My one carp for the year (Photo courtesy of my 5 year old daughter)



This should have been my 2nd carp of the year. Nope.


These should have been my 3rd through 11th carp of the year.
I couldn't convince them that their pending spawning ritual was over-rated.



12th carp of the year?


When this guy motored up and asked me what I was fishing for I said, "same as you."
A carp bow-hunter. This guy thwacked 2 fish and then was kind enough to let me use his spare bow to shoot high and miss two fish...damn refraction!



My one 'gill for the year...obviously post-spawn.


I snapped this hex photo with high hopes that a heavy hatch of his cousins would provide me with total fricken glee. Nothing happened. Shoulda been here last night.


The sulphurs didn't even elicit a surface response...


The coolest thing about mojo is...mojo. My bro and I discussed the mystery of walleyes on the fly during non-hatch periods, while we drove up to a lake he frequents.
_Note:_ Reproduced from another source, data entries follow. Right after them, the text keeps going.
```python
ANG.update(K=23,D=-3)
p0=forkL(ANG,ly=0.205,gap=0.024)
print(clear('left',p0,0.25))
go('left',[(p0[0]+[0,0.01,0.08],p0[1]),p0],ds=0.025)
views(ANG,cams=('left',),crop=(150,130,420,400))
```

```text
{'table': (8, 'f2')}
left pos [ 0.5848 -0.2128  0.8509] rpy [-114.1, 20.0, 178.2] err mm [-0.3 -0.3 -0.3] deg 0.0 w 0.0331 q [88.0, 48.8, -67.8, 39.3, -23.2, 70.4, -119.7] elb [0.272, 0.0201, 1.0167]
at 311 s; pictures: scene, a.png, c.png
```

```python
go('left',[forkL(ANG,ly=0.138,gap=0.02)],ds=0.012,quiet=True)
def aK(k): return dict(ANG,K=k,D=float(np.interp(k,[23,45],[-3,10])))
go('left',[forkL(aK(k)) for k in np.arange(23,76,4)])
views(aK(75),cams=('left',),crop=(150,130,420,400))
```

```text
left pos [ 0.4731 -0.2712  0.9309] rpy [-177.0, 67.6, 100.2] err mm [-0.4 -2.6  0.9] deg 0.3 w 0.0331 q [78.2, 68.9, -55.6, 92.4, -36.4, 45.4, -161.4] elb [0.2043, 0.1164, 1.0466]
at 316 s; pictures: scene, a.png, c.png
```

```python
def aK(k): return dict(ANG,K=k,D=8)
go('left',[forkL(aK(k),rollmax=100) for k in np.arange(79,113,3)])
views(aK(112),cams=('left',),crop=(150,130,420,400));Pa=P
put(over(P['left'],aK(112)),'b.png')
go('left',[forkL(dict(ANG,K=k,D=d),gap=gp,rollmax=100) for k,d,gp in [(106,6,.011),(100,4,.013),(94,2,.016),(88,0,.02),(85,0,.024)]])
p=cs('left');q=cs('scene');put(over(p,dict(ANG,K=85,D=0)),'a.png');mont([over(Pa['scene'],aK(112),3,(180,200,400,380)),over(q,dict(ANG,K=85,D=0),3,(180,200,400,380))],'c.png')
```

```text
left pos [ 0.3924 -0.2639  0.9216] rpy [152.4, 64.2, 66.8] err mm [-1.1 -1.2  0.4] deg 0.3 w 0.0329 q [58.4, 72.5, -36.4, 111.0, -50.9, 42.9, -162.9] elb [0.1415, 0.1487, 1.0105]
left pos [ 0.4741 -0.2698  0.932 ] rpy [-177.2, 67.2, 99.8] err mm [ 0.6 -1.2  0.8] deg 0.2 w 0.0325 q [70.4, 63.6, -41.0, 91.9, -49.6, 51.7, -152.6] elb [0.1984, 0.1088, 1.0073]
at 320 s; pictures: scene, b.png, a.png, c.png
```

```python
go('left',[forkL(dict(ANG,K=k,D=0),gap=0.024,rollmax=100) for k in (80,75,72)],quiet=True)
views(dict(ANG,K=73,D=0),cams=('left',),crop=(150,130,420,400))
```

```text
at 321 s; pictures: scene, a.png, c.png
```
He captained the boat to a "spot" he knows, gave me the first couple of throws and then caught this fish on his first or second cast. That's mojo.


One 8" Brook Trout was caught here...My wife's father isn't above drowning a worm.


A white bass falls victim to my streamer during my trip to the Big River last weekend.


I caught every last one of them. Finally some bona-fide CATCHING.
I'd forgotten how hard these fish can pull.

An 8 weight is NOT too much rod for a river Smallie.